The Xbox One Backwards Compatibility Program’s days as the most direct answer to Sony’s PlayStation Now subscription service are numbered. Xbox Game Pass is coming to provide backup, and the new service unapologetically goes after folks that are fans of subscription services like Netflix. There’s even of dash of worry for video game seller GameStop.

In a rare Tuesday morning reveal timed to Eastern Standard Time, Microsoft announced on its Xbox Wire news blog that it’d be getting into the video game subscription service in a big way. Called Xbox Game Pass, the new service will let Xbox One owners rent a library of more than 100 games for $9.99 a month. The titles can be played offline for 30 days and shared with everyone on your console, just like Xbox Live Gold and your digital purchases.

Like Netflix before it, new games will get added to the service regularly, while others will leave. Besides the video game rentals themselves, subscribers get 20% off purchasing the game outright and 10% off downloadable content. The game downloads themselves don’t unlock downloadable content — you’ll still need to pay for that. Also, Microsoft is keeping this subscription separate from Xbox Live Gold, which costs multiplayer lovers $9.99 a month or $60 a year already in the United States.

When Xbox Game Pass arrives on the Xbox One this spring, it’ll have 100 games from the Xbox One and Xbox 360. Halo 5, Payday 2, NBA 2K17 and Lego Batman are some of the titles the company is revealing today for the test that’s going out to a very, very select group of Xbox Insider Program members. Microsoft notes on the Xbox Wire blog that Windows 10 will get support for Xbox Game Pass too.
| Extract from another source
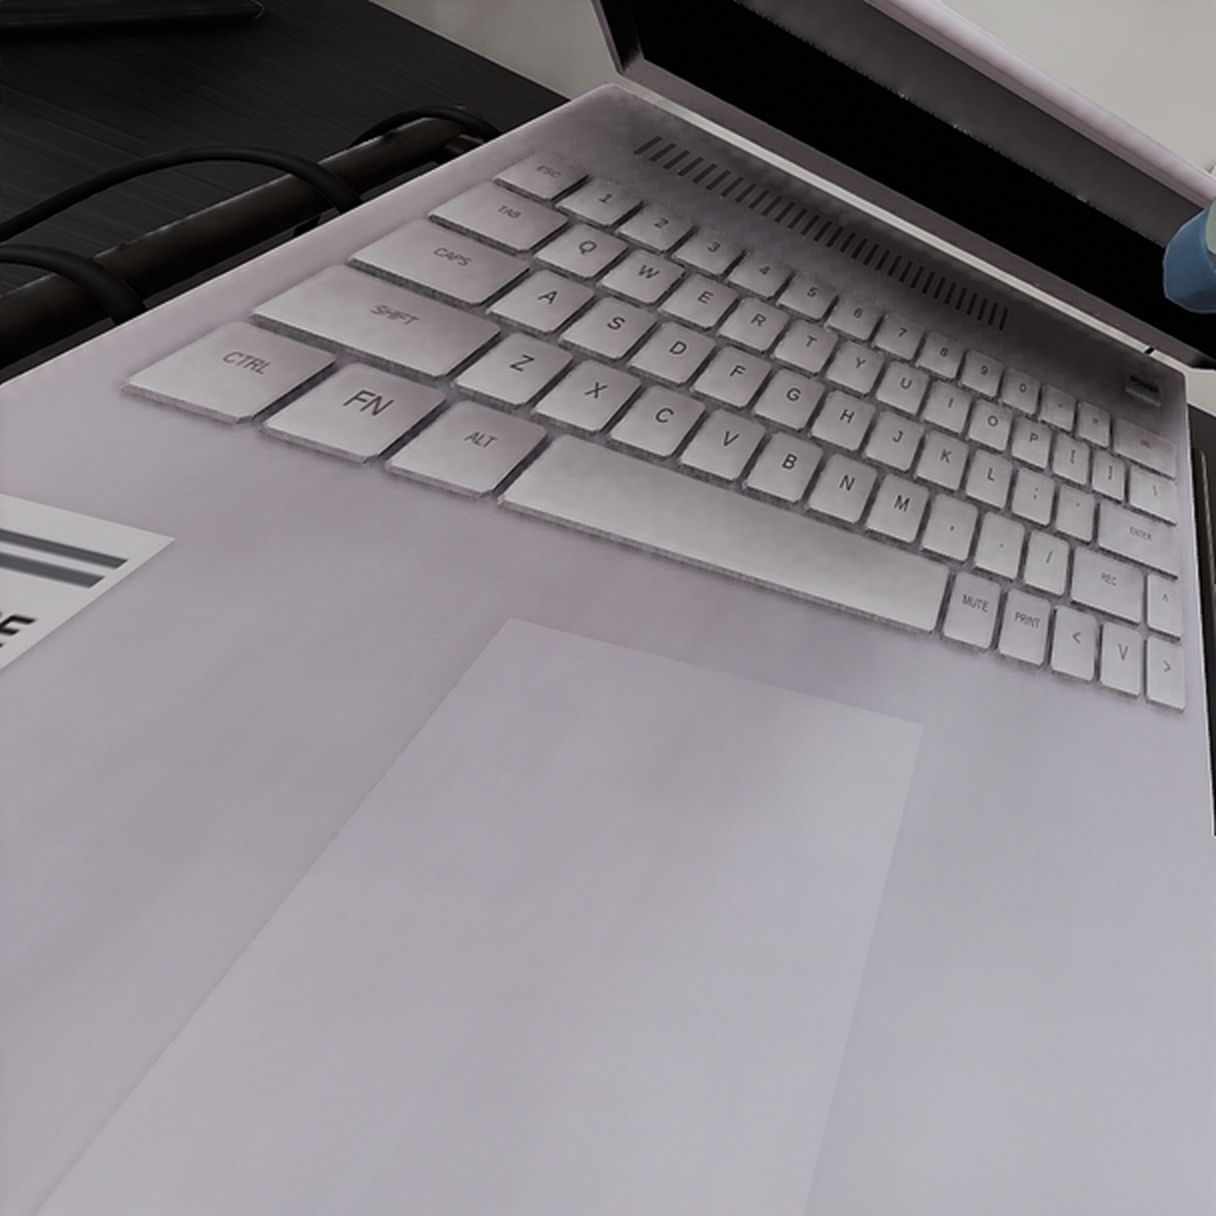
I’ve seen a lot of talk about Xbox Game Pass today, but a lot of it doesn’t attack the core issue facing gamers today. Subscription models work because people perceive value in quantity. It’s for that reason that GameStop should absolutely be worried about Xbox Game Pass. Now both Microsoft and Sony have options for getting eeking out a great gaming experience for a fixed monthly price. The PC industry long cut GameStop out of the equation with Valve’s Steam service. Meanwhile, 47% of GameStop’s gross profit in 2015 came from reselling titles that they brought from users for half of what they we worth. That figure comes from Business Insider. $120 a year for hundreds of games and their Achievements is a deal not even GameStop can compete with.

It’s tech that makes this service better than what Sony is offering with PlayStation Now. PlayStation Now requires players to have a decent connection so that they can reliably stream footage from the game to their console. That’s bad news for Comcast, Verizon and Time Warner customers, some of which already have data caps.

I say they both deserve it. PlayStation Now always seemed like an excuse to resell PS3 games back to people who upgraded to a PlayStation 4. As for GameStop, there’s a large portion of people who love used games. The retailer should probably look into diversifying their offering. It’d have been smart for the company to create a subscription service of its own years ago.